Sunday, June 24, 2012

Becoming Real People Again

For the past few weeks we have gone about the business of establishing ourselves in Tampa.  We rented a mailbox at the U.S. Post Office on MacDill AFB and went to the AAA to get our Florida Driver’s Licenses and Florida License Plates.  Because of the events of 9/11 and the Patriot Act, it is darn near impossible to get a driver’s license, especially if you have no real physical address—P.O. Boxes no longer work for an address for driver’s licenses, banks, or credit cards. It doesn’t really matter what you use for a physical address, as long as you have one.
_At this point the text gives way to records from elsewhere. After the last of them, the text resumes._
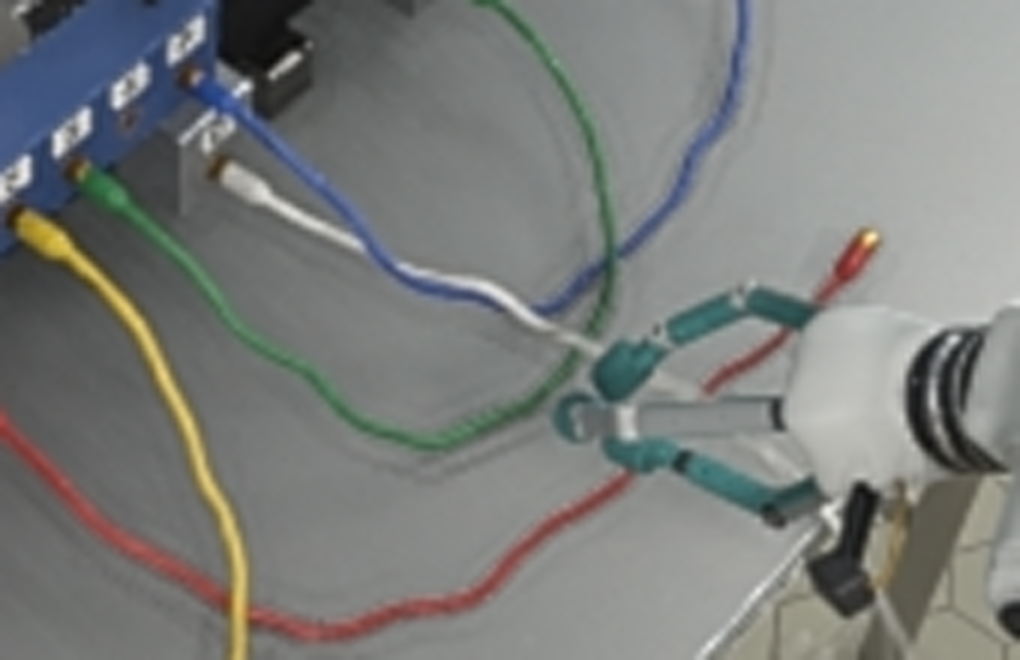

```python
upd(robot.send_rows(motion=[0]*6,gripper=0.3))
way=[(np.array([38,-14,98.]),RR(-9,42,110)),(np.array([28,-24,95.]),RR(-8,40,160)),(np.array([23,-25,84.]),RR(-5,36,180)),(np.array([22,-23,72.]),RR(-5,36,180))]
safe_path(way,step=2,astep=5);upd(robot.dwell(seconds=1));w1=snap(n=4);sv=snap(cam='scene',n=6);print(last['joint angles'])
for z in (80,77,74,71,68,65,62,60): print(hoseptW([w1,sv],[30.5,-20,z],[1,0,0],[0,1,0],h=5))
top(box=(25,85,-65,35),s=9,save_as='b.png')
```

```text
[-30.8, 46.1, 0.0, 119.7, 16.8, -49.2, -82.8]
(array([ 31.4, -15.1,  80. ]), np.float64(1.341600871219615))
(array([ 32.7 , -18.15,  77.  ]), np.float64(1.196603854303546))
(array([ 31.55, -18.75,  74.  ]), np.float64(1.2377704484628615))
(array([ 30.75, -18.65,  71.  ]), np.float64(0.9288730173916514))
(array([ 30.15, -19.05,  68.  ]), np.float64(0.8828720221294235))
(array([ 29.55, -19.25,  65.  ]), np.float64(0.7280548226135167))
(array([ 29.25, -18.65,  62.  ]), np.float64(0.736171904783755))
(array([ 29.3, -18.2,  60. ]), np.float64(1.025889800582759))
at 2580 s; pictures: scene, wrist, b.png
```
After much creative thinking and scavenging, we managed to find enough proof of identity to please the state of Florida.  We now have our identity in one state: our permanent home address is the Family Camp office at MacDill.
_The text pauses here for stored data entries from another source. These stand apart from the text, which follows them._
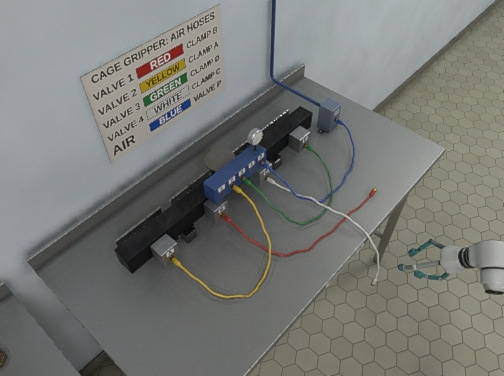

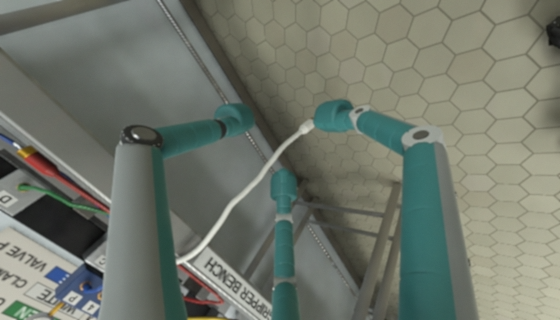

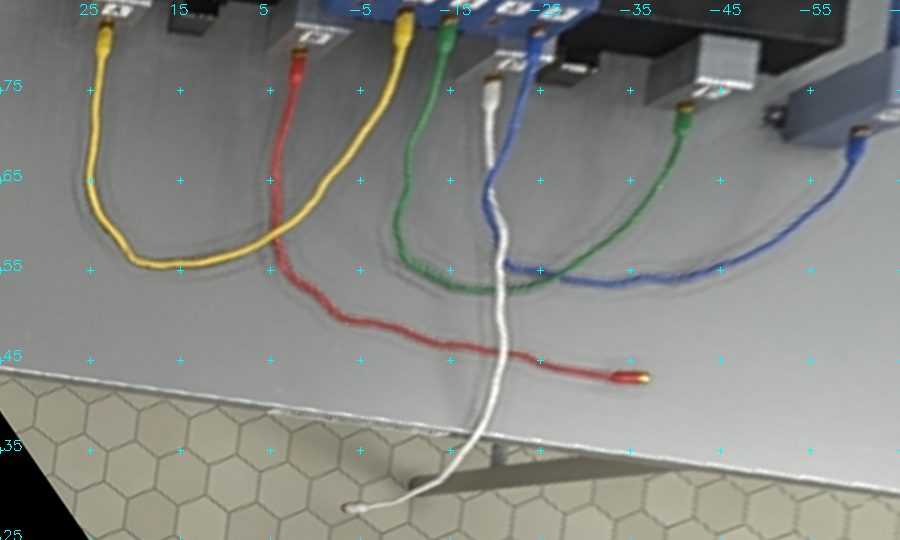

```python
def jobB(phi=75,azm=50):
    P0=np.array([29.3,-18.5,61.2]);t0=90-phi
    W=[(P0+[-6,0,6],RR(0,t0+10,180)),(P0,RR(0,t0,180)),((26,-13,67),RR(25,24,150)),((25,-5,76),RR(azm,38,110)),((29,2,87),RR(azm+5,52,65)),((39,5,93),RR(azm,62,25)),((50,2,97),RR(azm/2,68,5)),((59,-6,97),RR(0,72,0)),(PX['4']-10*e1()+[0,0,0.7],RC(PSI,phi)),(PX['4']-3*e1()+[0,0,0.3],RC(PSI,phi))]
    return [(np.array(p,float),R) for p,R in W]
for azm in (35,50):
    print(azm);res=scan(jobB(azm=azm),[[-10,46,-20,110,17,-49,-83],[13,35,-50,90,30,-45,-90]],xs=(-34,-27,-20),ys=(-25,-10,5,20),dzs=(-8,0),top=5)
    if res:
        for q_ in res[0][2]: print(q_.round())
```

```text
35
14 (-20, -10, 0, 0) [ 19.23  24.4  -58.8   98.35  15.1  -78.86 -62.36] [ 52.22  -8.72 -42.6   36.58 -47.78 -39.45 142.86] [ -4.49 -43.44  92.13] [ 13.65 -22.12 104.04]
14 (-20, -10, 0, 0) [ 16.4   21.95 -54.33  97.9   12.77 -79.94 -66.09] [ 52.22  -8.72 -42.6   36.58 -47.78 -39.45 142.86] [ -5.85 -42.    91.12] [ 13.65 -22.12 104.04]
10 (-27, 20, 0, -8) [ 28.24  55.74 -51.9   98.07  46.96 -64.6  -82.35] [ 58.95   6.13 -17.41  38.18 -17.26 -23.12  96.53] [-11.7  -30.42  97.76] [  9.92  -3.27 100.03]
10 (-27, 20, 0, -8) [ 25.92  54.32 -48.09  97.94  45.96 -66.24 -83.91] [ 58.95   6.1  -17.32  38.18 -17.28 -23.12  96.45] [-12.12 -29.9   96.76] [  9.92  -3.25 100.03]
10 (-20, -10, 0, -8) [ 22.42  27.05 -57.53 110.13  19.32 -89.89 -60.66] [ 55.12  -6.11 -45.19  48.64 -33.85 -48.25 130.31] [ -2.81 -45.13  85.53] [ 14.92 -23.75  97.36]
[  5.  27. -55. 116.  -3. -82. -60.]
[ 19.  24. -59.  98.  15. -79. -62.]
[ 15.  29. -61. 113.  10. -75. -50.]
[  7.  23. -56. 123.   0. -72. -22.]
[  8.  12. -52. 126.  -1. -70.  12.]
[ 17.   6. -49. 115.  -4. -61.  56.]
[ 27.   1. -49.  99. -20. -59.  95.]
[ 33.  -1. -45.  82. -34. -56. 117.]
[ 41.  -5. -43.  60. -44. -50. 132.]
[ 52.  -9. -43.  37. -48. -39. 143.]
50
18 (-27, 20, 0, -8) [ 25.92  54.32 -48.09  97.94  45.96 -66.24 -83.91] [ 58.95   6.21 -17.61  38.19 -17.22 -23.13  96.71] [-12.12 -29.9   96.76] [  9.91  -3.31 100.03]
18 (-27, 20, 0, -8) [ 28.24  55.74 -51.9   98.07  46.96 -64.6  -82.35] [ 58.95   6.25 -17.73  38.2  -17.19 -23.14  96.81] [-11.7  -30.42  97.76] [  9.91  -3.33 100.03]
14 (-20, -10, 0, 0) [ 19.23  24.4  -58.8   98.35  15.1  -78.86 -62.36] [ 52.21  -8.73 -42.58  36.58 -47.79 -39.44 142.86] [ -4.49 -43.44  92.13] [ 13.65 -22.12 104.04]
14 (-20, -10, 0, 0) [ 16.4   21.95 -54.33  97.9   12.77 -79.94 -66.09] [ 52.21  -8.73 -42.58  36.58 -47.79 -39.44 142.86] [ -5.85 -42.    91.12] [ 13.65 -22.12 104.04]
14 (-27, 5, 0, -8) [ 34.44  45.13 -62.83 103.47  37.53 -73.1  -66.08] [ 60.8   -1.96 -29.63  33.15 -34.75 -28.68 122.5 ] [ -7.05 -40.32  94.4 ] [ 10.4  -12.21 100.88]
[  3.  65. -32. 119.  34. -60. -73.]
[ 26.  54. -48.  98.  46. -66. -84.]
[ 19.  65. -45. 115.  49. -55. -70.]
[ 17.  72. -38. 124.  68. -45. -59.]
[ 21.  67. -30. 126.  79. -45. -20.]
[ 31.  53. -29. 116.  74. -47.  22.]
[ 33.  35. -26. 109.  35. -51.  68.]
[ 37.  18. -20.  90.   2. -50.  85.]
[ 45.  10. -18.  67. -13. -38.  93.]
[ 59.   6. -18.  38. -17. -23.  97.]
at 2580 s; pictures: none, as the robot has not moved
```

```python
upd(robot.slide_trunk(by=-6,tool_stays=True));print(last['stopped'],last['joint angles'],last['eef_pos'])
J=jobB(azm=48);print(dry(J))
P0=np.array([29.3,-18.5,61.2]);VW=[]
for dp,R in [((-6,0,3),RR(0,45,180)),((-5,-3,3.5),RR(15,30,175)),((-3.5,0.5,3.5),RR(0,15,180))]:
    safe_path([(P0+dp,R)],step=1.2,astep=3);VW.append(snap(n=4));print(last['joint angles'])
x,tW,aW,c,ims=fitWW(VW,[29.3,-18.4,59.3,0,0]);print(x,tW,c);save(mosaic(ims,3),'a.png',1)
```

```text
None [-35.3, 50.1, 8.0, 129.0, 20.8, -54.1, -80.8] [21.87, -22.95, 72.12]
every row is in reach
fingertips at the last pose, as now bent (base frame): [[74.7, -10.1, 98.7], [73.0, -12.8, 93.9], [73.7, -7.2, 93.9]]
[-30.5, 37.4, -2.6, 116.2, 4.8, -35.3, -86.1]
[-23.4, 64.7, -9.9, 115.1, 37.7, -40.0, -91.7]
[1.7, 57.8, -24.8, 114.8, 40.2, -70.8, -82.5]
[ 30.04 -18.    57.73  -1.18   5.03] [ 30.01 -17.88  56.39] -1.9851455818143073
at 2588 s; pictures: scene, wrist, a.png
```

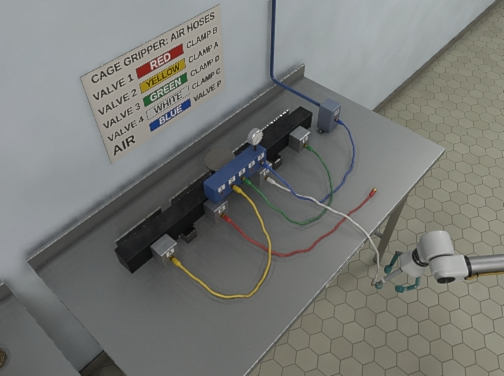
Next order of business was admitting that a person cannot graze with wild abandon on fried okra without paying a price.  My price: 10 additional pounds to shed.  My solution: Weight Watchers.  Hi, my name is Cindy and I have recently eaten my body weight in fried okra and Reese’s Pieces.  No judgment, just a new plan.  “It’s choice not chance that determines your destiny,” said the WW leader.  I decided that’s an updated quote for “you are what you eat.” I am now eating less. My destiny is to get back into people clothes and out of moo-moos.
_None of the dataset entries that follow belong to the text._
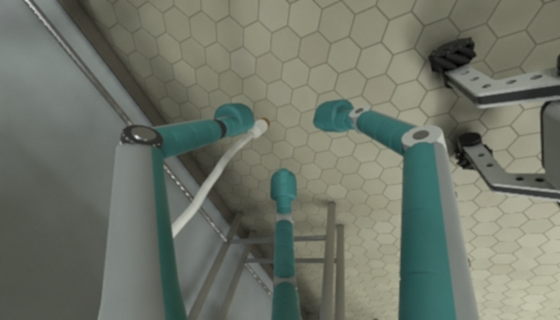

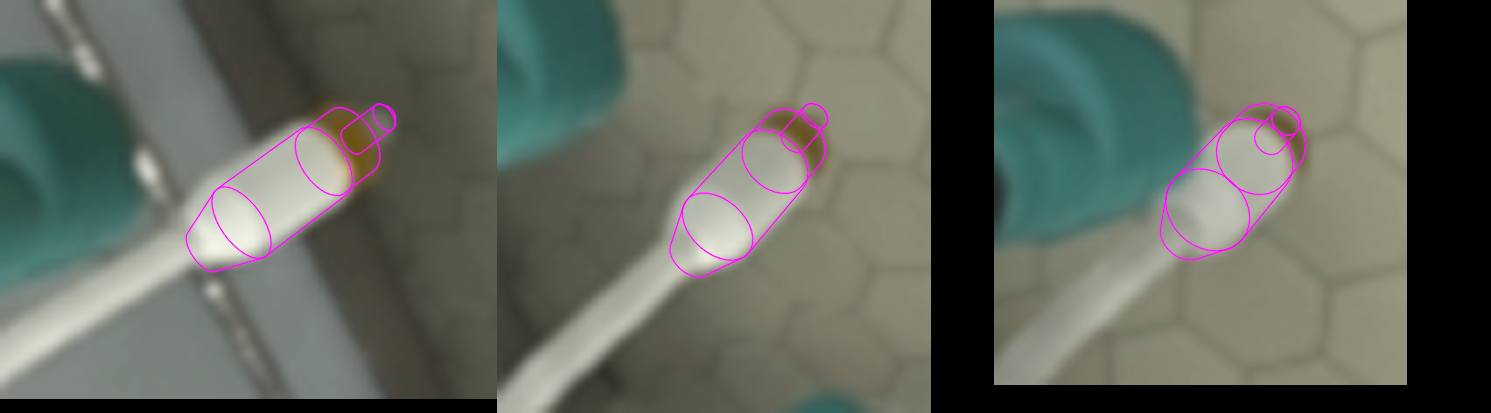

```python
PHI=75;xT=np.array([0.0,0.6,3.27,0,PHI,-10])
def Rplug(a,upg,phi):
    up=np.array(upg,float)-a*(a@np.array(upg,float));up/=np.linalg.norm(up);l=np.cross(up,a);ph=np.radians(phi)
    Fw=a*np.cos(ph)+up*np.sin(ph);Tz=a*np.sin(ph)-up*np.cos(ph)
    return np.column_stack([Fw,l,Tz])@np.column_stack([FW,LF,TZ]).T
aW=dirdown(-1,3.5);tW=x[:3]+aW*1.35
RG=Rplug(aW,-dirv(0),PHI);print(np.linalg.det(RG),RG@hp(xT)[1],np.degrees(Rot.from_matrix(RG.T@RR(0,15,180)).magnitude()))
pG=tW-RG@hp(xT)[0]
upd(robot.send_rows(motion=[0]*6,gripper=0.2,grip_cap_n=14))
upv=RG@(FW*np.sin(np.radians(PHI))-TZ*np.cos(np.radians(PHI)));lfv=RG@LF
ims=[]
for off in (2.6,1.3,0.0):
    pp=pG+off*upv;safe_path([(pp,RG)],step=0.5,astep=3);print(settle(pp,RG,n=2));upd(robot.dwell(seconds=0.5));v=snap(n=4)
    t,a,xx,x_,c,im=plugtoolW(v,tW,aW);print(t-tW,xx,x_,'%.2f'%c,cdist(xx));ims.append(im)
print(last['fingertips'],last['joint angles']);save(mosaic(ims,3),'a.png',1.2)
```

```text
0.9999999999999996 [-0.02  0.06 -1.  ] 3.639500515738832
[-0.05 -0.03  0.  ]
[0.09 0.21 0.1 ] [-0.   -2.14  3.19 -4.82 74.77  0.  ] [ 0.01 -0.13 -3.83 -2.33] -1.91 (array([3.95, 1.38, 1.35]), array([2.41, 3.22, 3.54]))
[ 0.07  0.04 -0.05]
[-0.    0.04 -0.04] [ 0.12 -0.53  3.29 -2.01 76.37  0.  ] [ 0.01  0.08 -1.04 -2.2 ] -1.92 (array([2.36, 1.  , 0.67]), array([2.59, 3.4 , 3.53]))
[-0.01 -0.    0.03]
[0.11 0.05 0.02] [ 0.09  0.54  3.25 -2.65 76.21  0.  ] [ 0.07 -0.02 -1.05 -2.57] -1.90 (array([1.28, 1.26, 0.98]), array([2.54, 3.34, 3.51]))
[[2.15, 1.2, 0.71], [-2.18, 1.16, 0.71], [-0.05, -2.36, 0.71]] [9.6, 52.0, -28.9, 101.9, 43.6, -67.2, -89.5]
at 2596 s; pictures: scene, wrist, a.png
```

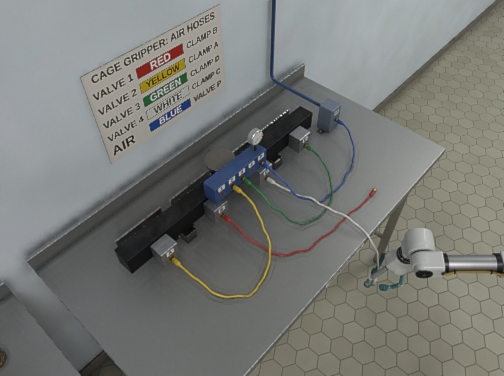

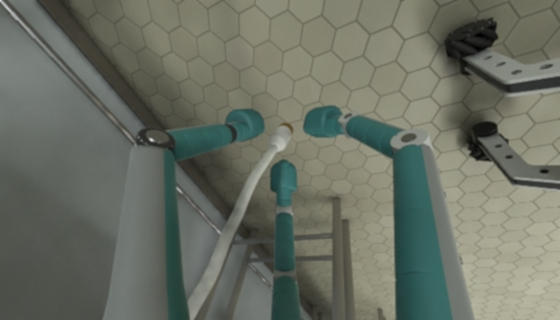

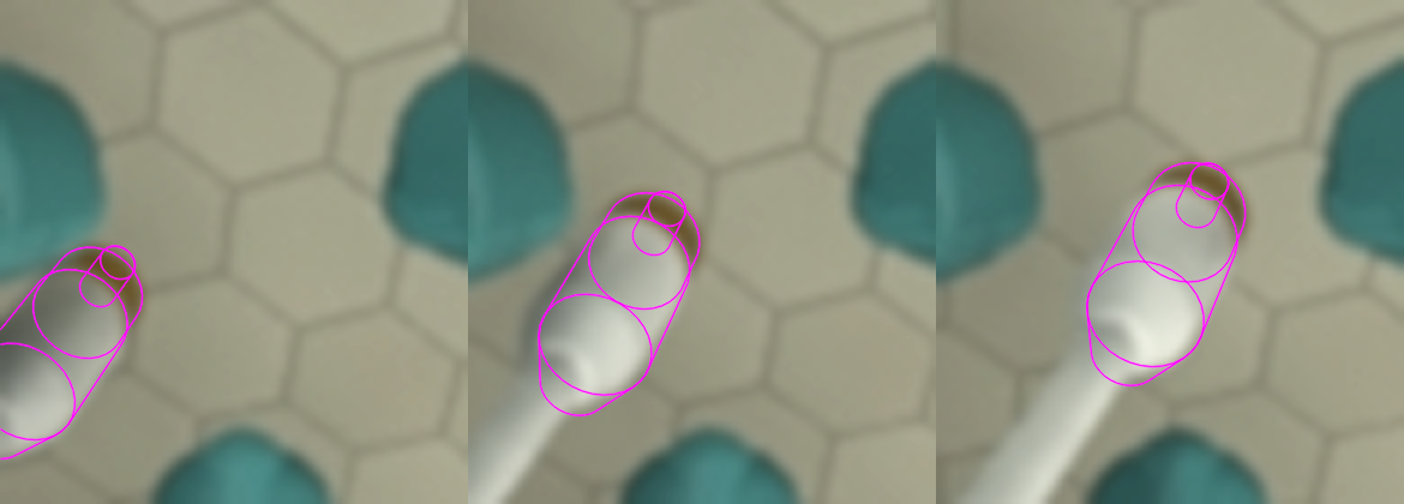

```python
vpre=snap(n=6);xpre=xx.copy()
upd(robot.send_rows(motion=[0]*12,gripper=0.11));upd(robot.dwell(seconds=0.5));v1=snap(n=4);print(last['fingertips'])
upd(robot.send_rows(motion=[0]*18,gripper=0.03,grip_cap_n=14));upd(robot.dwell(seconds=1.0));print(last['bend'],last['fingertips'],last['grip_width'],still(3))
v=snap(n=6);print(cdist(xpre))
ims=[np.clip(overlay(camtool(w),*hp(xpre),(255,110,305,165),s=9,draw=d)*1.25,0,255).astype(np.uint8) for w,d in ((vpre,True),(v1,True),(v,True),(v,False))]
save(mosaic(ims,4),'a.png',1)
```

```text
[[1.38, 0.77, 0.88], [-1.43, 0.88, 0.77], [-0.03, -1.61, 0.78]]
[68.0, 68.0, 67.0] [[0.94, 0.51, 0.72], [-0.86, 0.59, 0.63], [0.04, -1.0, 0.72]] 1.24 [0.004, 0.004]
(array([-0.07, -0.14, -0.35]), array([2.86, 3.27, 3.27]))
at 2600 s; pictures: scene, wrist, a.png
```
What better way to slim down than to get a bike? However, in addition to being the lightning capital of the world, the Tampa Bay region is known for cars flattening bike riders.  Defensive bike riding is definitely a must.  Larry has mirrors and reflectors hanging off multiple parts of his body and bike.  I wanted to mount a cannon on the side of my bike, but Larry thought that was impractical.  I do try to stay off roads and ride on trails or sidewalks.  Although militant walkers have been known to push over sidewalk bike riders.  Riding in Florida is great, though. After the hills of Carmel Valley, CA,  the flat expanses of the bay area are welcome to couch potatoes like me.